Stompin’ the Pow: Snowboarding as a Second Language

Steve English February 11, 2014 1

From now until the last fireworks light up Sochi’s sky on February 23, G Adventures will offer up the best original and curated content from around the web. Want to follow along? We’ll share our take on Sochi 2014 through through the @gadventures handle, on Facebook—and right here on the Looptail. Check out all of our Winter Games–related articles here. This is your planet—see it at play.

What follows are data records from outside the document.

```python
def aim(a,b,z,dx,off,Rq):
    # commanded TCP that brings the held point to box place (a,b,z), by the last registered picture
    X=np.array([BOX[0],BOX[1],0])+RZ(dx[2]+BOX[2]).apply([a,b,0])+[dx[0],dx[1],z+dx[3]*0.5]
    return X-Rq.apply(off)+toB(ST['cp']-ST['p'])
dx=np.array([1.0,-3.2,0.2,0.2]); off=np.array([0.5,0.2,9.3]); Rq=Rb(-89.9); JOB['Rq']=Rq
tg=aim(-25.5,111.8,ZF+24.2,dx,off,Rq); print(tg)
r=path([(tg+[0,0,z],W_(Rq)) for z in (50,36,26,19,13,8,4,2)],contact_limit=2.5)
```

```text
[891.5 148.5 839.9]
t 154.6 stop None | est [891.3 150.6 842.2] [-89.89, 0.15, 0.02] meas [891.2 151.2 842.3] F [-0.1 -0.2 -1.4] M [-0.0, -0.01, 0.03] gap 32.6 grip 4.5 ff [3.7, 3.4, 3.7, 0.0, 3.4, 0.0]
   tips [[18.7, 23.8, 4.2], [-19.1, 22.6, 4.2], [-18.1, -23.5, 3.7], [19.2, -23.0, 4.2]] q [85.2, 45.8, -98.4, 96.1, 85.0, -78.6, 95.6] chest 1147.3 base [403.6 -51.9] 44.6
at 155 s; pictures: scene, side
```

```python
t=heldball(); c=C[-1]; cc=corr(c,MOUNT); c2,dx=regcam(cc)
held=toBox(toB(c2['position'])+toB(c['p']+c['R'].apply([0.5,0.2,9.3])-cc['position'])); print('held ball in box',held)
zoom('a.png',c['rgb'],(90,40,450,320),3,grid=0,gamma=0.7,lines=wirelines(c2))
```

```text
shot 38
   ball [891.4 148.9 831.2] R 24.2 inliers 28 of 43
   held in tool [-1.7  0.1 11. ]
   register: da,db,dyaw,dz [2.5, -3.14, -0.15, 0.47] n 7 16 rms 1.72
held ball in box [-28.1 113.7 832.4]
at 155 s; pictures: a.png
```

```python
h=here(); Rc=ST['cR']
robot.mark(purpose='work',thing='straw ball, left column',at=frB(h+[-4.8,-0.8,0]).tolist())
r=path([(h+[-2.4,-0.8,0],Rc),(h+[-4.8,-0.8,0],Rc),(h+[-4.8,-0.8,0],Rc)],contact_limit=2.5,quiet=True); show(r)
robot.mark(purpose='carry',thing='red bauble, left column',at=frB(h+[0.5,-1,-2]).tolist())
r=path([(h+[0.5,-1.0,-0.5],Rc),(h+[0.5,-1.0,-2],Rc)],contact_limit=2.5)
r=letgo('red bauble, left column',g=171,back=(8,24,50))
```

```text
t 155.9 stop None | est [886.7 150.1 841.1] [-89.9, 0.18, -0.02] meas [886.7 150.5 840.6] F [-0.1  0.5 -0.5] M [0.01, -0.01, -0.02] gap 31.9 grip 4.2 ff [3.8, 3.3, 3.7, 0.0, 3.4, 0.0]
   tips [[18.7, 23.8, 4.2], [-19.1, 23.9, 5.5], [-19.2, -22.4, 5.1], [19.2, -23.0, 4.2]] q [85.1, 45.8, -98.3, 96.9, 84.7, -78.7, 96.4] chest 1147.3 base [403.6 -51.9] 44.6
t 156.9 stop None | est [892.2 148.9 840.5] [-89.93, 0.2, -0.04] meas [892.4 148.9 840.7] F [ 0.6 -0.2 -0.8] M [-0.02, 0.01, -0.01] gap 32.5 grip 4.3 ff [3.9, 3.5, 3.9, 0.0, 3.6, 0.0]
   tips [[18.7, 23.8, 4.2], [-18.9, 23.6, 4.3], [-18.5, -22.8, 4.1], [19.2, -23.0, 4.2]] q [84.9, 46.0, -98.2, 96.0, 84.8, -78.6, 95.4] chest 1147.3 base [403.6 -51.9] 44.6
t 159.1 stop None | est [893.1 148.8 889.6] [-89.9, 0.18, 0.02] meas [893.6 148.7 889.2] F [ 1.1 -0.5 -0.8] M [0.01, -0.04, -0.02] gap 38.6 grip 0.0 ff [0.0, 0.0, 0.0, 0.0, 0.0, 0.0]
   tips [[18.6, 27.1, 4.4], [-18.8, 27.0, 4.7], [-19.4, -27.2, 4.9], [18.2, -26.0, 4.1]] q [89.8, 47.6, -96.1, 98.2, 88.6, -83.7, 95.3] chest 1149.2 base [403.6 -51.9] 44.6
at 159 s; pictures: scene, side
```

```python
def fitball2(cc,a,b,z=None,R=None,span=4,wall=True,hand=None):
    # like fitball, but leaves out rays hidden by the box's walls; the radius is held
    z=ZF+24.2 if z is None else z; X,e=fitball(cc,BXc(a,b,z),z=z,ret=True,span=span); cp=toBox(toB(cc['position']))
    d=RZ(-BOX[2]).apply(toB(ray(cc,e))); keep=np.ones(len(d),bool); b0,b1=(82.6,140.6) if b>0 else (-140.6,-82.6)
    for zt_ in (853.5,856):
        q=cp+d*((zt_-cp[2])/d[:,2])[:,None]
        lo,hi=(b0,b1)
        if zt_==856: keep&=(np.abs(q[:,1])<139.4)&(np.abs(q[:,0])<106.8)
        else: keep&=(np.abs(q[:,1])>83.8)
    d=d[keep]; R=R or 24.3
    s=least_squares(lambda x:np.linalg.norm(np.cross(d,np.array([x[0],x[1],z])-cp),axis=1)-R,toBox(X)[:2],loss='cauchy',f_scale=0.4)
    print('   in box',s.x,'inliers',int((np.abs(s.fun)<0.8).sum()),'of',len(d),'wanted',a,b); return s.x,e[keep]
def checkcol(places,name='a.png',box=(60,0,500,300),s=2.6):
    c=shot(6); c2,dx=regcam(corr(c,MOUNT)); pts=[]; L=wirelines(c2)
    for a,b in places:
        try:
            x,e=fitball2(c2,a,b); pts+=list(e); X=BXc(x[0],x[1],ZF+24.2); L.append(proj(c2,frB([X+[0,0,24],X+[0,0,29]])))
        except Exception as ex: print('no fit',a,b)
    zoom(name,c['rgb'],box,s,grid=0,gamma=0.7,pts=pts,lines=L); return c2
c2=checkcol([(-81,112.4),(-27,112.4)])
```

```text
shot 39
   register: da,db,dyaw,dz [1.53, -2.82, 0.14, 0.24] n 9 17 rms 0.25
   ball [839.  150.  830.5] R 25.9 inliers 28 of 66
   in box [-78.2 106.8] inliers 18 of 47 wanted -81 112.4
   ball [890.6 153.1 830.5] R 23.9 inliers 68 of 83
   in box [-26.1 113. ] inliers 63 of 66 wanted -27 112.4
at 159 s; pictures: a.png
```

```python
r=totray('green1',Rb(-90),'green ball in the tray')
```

Today and tomorrow, the skies above Sochi will belong to the vert-crazed men and women of snowboard halfpipe as they flip, grind, and McTwist themselves high into the air in pursuit of the Games’ first medals. Since its introduction as an official event at Nagano in 1998, snowboarding has quickly asserted itself as one of winter’s boldest, brashest, and badass-est sports.

Photo by D. Crannitch

Photo by D. Crannitch.

From Humble Beginnings

While relatively new to the Games, snowboarding’s roots date back at least a century, when the sport’s earliest pioneers first lashed logs and branches to their feet with rope or sleigh reins. Competitive events (thankfully employing primitive versions of modern boards) popped up in the United States in the 1960s, but the sport really took off in the 1980s and ‘90s as a winter alternative to skateboarding. Today, over 40 countries claim membership in the World Snowboard Association, including India, Peru, Chile, and Japan. And while the northern countries (particularly the United States) tend to dominate the podium, the sport’s worldwide appeal continues to grow.

Photo by J, Rusiczki

Photo by J. Rusiczki.

Learn the Lingo

Athletes are tribal, and all sports have their own unique cultures, but few are as robust, unique, and impenetrable to outsiders as snowboarding’s. Its membership may be global, but snowboarders speak in a lingua franca that transcends national, cultural, and linguistic boundaries. While you’re watching the events, here’s a sampling of some of the head-scratching terms you may encounter:

bail [beyl] v
to unsuccessfully land a trick.

butter [buht-er] n
a move in which the rider presses down on the nose of the board and swings the tail to the front. buttery adj used to describe a flexible board better equipped to producing this move.

carve [kahrv] v
the act of turning the snowboard.

chatter [chat-er] n
the vibrations the board produces against the terrain or, more commonly, while riding a rail or edge.

crunchy [kruhn-chee] adj
acceptable; good; awesome. (also crispy.)

fakie [feyk-ee] v
to ride backwards.

50/50 [fif-tee fif-tee] n
a trick performed on boxes or rails in which the rider pivots with the back foot to bring the board perpendicular to the edge, then pivots again to bring the board’s nose back in front before dismounting.

grab [grab] n
a trick in which the rider grasps the nose or heel of the board in midair.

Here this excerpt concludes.